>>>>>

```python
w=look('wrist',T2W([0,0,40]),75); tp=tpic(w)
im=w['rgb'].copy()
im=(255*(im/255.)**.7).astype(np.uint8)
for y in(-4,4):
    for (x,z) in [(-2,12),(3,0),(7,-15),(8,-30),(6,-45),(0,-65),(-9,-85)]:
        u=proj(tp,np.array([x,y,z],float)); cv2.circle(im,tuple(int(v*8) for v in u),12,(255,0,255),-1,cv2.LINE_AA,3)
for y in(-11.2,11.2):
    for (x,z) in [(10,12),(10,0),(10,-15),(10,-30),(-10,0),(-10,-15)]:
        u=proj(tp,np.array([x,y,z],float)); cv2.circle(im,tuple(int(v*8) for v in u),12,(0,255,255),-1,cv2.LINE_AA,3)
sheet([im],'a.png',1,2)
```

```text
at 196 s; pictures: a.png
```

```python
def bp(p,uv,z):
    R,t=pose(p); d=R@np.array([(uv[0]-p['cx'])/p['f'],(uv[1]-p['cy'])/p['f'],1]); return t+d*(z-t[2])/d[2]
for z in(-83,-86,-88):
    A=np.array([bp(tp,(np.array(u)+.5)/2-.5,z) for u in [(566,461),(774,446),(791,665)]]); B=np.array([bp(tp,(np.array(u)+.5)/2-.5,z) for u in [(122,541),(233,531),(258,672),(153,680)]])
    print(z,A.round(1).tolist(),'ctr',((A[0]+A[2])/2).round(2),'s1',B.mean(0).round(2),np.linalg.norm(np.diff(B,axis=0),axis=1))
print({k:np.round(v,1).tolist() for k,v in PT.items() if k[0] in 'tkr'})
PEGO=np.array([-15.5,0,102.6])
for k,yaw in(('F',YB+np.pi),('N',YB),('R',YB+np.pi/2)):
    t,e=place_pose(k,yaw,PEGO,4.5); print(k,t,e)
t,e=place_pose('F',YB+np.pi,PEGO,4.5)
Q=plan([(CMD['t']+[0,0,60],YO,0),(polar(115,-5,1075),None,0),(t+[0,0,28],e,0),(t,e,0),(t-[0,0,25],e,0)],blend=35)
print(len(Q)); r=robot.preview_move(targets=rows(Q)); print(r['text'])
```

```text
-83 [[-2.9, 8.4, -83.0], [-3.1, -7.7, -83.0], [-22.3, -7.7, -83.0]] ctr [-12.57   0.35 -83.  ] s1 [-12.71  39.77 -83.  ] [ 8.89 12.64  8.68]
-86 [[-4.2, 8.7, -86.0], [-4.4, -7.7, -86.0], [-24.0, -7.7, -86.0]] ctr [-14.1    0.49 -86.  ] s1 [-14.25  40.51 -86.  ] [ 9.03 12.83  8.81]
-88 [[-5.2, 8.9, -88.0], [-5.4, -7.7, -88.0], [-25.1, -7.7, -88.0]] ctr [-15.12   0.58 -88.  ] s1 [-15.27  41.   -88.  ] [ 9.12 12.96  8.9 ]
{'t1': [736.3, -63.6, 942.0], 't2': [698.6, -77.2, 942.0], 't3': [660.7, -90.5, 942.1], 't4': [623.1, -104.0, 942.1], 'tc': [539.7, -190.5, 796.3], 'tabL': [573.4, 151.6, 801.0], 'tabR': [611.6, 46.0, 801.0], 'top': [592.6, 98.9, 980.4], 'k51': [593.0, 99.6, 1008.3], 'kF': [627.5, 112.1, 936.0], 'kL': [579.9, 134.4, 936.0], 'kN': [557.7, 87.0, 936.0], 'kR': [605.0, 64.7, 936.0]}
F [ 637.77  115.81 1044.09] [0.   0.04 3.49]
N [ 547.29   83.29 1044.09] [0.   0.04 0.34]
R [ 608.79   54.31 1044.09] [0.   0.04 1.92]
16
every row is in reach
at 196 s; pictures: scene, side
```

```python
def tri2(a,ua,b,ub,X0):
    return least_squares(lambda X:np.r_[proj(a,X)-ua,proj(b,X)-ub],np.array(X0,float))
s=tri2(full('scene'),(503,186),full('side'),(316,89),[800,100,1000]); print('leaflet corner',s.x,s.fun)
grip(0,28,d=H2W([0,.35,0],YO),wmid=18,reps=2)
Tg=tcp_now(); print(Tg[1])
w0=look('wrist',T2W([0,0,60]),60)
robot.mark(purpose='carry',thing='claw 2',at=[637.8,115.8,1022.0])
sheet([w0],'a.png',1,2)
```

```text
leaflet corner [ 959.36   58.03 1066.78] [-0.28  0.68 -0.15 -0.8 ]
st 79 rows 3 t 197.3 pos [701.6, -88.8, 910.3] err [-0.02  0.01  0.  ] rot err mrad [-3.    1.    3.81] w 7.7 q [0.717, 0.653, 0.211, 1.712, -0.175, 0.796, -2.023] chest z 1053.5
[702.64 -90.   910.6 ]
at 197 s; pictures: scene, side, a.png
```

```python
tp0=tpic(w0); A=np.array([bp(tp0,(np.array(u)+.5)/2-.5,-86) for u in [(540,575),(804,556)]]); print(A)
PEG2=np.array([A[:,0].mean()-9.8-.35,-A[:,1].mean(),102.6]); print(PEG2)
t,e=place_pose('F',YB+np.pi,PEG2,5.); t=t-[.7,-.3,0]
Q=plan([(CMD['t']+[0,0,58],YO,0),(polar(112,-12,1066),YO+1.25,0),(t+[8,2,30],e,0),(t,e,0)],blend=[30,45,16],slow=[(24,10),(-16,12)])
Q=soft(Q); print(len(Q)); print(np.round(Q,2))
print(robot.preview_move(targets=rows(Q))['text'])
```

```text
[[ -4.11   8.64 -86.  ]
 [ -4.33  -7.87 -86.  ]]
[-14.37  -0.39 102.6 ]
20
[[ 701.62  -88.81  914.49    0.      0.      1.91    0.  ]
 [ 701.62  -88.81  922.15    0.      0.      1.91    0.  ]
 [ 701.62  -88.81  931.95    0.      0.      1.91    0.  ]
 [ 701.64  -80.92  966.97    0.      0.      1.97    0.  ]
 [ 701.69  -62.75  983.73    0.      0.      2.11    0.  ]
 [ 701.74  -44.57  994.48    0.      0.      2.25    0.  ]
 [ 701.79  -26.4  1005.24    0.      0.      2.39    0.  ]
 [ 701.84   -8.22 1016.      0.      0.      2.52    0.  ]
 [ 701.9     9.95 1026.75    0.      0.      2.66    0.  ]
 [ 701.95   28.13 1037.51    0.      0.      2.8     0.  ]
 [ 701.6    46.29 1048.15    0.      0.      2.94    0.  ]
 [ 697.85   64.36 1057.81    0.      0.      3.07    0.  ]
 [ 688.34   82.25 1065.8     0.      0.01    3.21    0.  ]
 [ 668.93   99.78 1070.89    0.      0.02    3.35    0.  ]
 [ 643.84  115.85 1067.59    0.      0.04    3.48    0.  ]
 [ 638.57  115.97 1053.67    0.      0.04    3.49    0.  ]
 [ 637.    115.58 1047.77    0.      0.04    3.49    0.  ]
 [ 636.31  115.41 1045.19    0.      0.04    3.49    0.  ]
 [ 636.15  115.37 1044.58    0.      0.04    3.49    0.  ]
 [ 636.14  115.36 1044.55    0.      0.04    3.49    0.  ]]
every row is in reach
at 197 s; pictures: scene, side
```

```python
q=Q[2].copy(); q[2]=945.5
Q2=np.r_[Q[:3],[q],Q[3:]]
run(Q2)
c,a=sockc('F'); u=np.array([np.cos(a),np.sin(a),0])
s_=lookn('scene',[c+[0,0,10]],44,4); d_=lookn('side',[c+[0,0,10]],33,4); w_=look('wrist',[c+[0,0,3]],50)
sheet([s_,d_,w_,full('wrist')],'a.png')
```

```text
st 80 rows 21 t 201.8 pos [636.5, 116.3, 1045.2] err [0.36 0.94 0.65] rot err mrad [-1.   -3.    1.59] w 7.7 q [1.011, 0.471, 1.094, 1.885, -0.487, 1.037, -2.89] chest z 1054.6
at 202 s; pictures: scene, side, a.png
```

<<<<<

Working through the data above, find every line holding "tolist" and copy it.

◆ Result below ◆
    print(z,A.round(1).tolist(),'ctr',((A[0]+A[2])/2).round(2),'s1',B.mean(0).round(2),np.linalg.norm(np.diff(B,axis=0),axis=1))
print({k:np.round(v,1).tolist() for k,v in PT.items() if k[0] in 'tkr'})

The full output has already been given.